The next best thing is to go to Ireland and drink, in this order, some Guinness, some whiskey, some po’teen; preferably while attempting conversations on the greats of Irish literature – in no particular order; George Bernard Shaw, W. B. Yeats, C. S. Lewis, Miles Na Gopaleen (aka Flann O’ Brien), Sean O’ Faolain, Edna O’ Brien, Oscar Wilde, Samuel Beckett, Hugh Leonard, Brendan Behan, J P Donleavey, and James Joyce – to name but a few, and we haven’t got all day, but you’ll find literary discussion widely available. There is something in the water, the Guinness, the Whiskey, the Po’teen.

You can also watch films like, The Guard, The Field, and if you really want to slow things down, The Man of Aran.

My own antecedents John and Mary McPhillamy of Irish extraction were transported from Scotland to Australia in 1816 for making whiskey without a license – surely a crime in name only. But I digress.

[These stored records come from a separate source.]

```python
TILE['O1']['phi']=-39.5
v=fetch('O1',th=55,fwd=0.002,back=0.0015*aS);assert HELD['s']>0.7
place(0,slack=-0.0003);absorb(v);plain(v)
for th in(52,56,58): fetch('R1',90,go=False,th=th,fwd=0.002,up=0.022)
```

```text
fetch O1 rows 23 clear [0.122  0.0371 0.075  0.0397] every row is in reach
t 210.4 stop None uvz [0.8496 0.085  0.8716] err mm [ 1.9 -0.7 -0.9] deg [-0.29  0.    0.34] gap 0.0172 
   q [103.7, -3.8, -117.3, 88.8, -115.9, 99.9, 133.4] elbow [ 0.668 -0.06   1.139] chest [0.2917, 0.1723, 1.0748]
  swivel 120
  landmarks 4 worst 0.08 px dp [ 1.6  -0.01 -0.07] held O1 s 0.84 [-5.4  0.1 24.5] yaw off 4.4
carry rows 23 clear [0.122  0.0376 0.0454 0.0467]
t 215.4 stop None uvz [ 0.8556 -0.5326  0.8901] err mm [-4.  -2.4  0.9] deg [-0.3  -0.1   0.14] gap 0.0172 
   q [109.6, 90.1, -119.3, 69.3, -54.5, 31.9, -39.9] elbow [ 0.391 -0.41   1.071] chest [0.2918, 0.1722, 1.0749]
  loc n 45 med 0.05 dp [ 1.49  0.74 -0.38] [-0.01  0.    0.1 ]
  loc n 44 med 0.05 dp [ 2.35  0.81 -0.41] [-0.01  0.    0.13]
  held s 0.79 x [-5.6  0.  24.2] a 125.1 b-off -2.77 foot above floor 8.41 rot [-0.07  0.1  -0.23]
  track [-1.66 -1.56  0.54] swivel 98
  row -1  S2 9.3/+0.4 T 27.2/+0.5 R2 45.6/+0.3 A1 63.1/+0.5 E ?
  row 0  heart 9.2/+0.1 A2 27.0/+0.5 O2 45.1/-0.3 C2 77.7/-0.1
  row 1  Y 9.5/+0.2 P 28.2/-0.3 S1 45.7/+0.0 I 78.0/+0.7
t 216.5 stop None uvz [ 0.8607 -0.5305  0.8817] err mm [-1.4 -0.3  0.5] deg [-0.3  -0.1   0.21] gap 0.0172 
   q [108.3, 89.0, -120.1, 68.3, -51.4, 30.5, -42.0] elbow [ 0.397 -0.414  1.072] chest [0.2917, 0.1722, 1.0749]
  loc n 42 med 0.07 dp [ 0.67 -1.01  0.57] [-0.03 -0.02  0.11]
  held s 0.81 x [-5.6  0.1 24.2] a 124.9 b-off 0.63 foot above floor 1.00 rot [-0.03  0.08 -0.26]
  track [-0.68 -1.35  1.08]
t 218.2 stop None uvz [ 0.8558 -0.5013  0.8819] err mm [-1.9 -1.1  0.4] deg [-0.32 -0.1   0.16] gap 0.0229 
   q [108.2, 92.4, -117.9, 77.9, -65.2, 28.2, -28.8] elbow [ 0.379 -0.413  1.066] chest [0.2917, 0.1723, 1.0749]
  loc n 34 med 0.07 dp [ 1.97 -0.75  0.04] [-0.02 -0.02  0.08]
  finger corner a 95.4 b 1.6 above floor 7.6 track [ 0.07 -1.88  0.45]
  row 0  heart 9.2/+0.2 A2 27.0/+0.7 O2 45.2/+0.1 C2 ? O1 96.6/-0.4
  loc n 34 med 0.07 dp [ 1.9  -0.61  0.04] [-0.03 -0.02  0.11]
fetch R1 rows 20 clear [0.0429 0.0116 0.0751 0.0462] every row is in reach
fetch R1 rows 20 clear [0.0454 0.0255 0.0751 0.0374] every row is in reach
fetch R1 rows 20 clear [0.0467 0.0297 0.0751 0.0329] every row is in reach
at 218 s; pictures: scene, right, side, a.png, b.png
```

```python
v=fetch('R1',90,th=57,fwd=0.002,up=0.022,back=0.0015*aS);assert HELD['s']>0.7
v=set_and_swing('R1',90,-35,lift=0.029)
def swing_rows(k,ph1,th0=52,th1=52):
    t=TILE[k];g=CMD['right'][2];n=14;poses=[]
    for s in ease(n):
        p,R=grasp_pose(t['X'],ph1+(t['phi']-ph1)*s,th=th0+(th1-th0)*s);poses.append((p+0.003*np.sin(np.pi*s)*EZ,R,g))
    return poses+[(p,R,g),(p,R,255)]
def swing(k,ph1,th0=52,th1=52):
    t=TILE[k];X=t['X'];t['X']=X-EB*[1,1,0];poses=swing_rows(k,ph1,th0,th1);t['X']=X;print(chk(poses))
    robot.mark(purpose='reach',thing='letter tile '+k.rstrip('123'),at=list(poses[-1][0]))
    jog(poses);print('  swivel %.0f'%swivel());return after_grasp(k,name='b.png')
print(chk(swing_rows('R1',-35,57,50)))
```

If you can’t get yourself to Ireland, the next best thing is to get yourself into an Irish play. I’m in one now. It’s called The Cripple of Inishmaan and it’s by Martin McDonagh. And we’re doing it in Florida. An Irish play written by one of London, England’s best dramatists of Irish descent, in West Palm Beach, FL, USA. It seems so obvious doesn’t it? Surely just a question of who gets there first.

Mind you, this from Palm Beach Dramaworks, the theatre with the stones to have lately staged Tom Stoppard’s Arcadia, you know, the one, along with much of Stoppard’s work that requires audience members to be educated to doctorate level.

You don’t need a degree to enjoy this one; and if you don’t do booze, and can’t take on a pre-show po’teen, never mind, the play itself is sure to nudge open the doors of perception in the way that theatre can from time to time.

Oh, and the cast is brilliant.

My love affair with Florida continues.